Forest Spear was right. “The Woodards” settled the farm featured in the pioneer homes book. The entire family worked hard and deserve credit for what parts of their farm are still evident. 

Clarissa was entrusted with the deed to a piece of property that she and Benjamin designed, maintained, and kept in beautiful condition. Benjamin apparently was not put out by her being the owner--a rare thing back in Victorian days.

He probably loved her. And she probably loved him. And together they created a place that several families, after them, enjoyed as a happy, working farm for well over a century. 

And that is a curious feat.

A portion of Lot 42 in the distance, after a thunderstorm.

Thursday, June 11, 2020

Considering the Lilies


Lily-of-the-valley

Today would have been my mother’s birthday. She was born in 1922, and I imagine it might have been a sunny day as all the irises are blooming this week and Mother’s oldest sister, Mae, named her new sister “Iris.”

Flowers were always a big part of Mother’s life, so it was not surprising that she wanted to share a special place with her daughter, some years ago. She drove me to Riverside Avenue West, along the Aroostook River in Fort Fairfield, and parked the car along the graveled edge just past St. Denis Catholic Cemetery.
I followed her down from the road shoulder to a small patch of woods between the cemetery and the next house. We stepped around a few grave stones that had apparently been forgotten, brushed away low-growing vines, and bent underneath trees. The air was warm inside our cocoon of forest, new plants bursting forth after a winter of dormancy, and yellow-green leaves springing from the young trees. Soon, we were surrounded by green and the drone of road traffic was only a hush.
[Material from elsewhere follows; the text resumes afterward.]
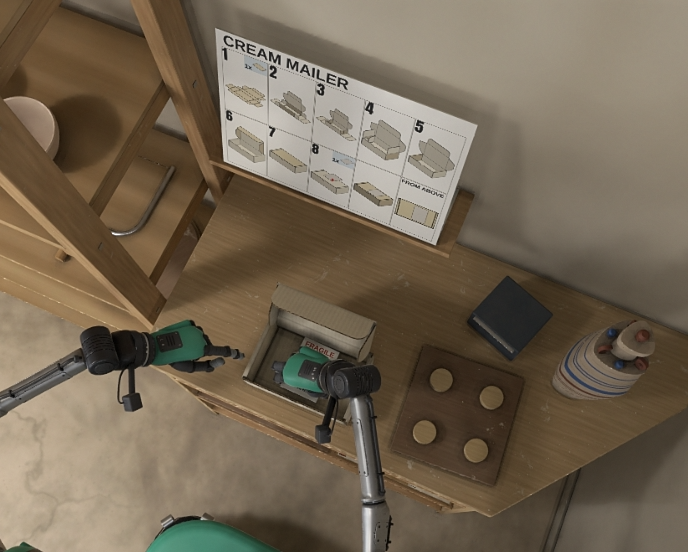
Birds sang at every turn, yet I did not realize why we were here or what we were going to do. Then another low branch brushed against my face. As I pushed it back and tramped forward, trying to keep up with my mother, my nose caught a strong whiff of something almost like heaven. I inhaled deeply.

“Isn’t it lovely?” Mother said. “Have you ever smelled anything like it?”
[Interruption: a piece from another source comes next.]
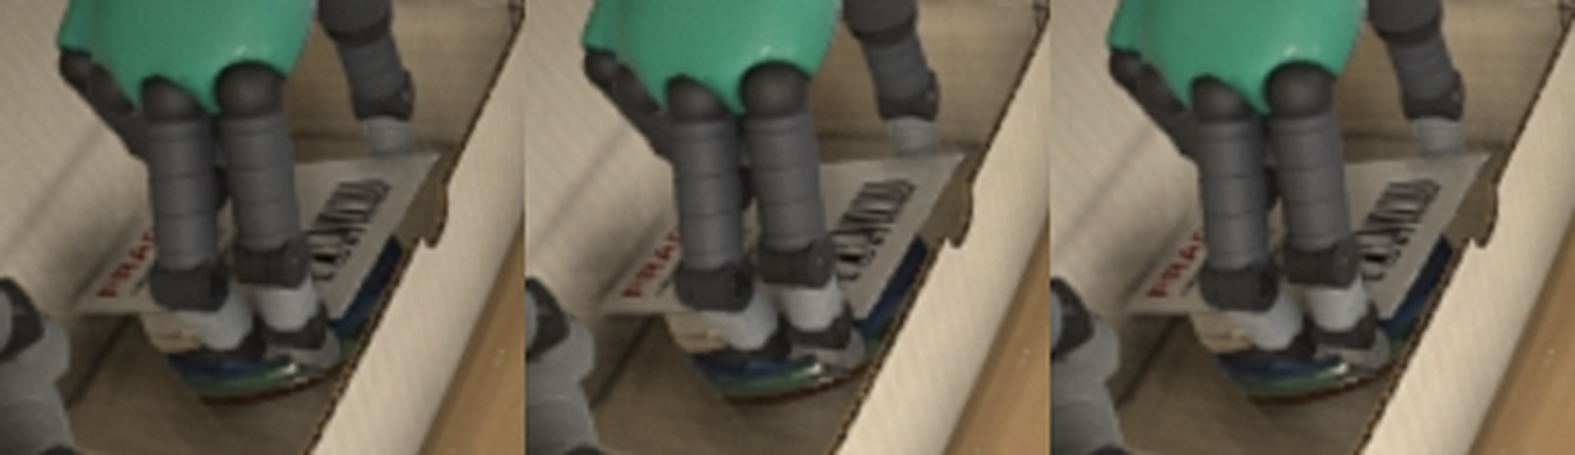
I looked down and found the source of the sweet aroma.

“They’re lilies-of-the-valley,” Mother called out again. “My mother used to take me here when I was a child. I had forgotten about it for years, but then I remembered and wondered if it was still the same.”

I saw the top of her yellow kerchief, worn over her hair, bend low to the ground as she kneeled down, surrounded by a carpet of delicate white, bell-snapped flowers—escapees, no doubt, from the cemetery. I picked one and held it next to my nose.
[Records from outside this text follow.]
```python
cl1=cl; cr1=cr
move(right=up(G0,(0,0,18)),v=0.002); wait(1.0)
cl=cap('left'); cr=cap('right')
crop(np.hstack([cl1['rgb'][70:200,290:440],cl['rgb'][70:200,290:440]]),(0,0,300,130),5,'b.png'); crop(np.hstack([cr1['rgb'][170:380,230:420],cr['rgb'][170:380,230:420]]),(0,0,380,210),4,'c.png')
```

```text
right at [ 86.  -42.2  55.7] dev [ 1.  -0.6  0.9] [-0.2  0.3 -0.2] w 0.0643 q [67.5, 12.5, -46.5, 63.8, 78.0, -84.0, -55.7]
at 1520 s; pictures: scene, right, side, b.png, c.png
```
Mother had brought a small container half filled with water. She and I placed our blooms inside. We worked in silence, creeping along the forest ground, standing every few minutes to gaze through the trees to see just how far this fair meadow went.

Old-fashioned bearded iris from Mom's garden

A few years later another spring came, and Mother was ill. She had many flowers decorating her hospital room now: pink and white carnations, baby’s breath, gladiolas, paint daisies, and purple asters. And yet, something was missing.

Passing by a garden one morning, I finally knew. She was missing our annual trek to the lilies. I carefully picked a few blooms and brought them to her room. She inhaled their fragrance for several long seconds and then placed her head back onto the pillow. “Thank you,” she smiled. “That’s just what I needed.”

Mother had taught me to depend on God and to appreciate how even the humble lilies are clothed with splendor. The small bouquet reminded us both that if He cares so for the little flowers, how much more does He cares for us? (Vista, March 1, 2009.)